De um lado da tela, pessoas que precisam de ajuda. Do outro, quem pode e deseja oferecer apoio. O distanciamento físico? Só um detalhe. Acessando o grupo, mulheres contam com outras, dispostas a auxiliar no período de quarentena, pagando uma conta de luz ou de água online, via código de barras, fazendo doações em dinheiro, por transferência bancária, ou oferecendo visibilidade à venda de produtos.
Após ser apoiada pelo grupo de mulheres, uma delas, a baiana Joyce Correia, retornou para agradecer e oferecer a doação de roupas de seu filho mais velho a alguém que delas necessitasse. “Vocês são luz, são o motivo de acreditar que o mundo pode melhorar, agradeço a todos que me ajudaram, não só com comida e dinheiro, mas também aos que me ajudaram em oração”, escreveu em seu agradecimento. Depois de trabalhar como secretária e atendente em restaurantes, Joyce está desempregada.

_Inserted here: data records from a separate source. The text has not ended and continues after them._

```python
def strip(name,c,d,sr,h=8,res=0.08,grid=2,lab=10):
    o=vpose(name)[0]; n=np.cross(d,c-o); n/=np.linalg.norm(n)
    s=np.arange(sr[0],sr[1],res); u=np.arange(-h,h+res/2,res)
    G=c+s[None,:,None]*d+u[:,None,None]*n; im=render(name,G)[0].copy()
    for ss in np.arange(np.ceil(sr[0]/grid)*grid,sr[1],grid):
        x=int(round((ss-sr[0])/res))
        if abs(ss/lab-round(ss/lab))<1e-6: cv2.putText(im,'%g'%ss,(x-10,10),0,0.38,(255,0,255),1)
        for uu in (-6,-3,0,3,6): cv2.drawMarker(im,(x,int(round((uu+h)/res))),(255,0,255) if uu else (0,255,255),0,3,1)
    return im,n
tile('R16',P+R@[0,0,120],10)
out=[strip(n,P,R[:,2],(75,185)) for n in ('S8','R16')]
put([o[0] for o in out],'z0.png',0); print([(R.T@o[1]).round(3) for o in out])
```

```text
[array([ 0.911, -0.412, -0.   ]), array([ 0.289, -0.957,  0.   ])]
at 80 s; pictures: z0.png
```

Em quarentena, assim como todos os seus milhares de usuários, as administradoras do Boleto+1 têm se concentrado em dar conta da crescente demanda, já que a organização é fundamental para manter a credibilidade. E se preocupam agora em consolidar a rede, inserindo serviços considerados essenciais nesse momento. A intenção é formar uma equipe voluntária de profissionais de saúde (médicos, enfermeiras, psiquiatras e psicanalistas) para atendimento online.
Mais que um post
A rede de generosidade criada pelas “boleteiras”, como elas se autointitulam, teve origem em um post numa rede social, em 16 de março, e foi se consolidando em reuniões por Skype, telefonemas e mensagens inbox. Professora de teatro e atriz, Janaína Kremer estava em quarentena em sua casa quando decidiu desabafar sobre a angústia que sentia em relação às mulheres que não podiam parar de trabalhar em meio à pandemia. A postagem não passou batida e fez a diretora de fotografia Lívia Pasqual sugerir a criação de um grupo, formado por amigas. “Eu dei uma ideia, levantei uma questão, mas foram elas que ajudaram a tornar essa ideia um projeto sério”, observa Janaína,
As duas convocaram, então, a atriz Priscila Guerra, a cineasta Tatiana Nequette e a artista visual Caroline Faleiro. Distanciamento físico? Só um detalhe. Janaína mora em uma cidade no interior do Rio Grande do Sul, Montenegro, enquanto Priscila, Tatiana e Lívia moram em Porto Alegre e Caroline reside em São Paulo. Moderadoras, também voluntárias, foram adicionadas, para ajudar na enxurrada de apelos e acompanhar o atendimento aos pedidos, que vão do desespero à fome.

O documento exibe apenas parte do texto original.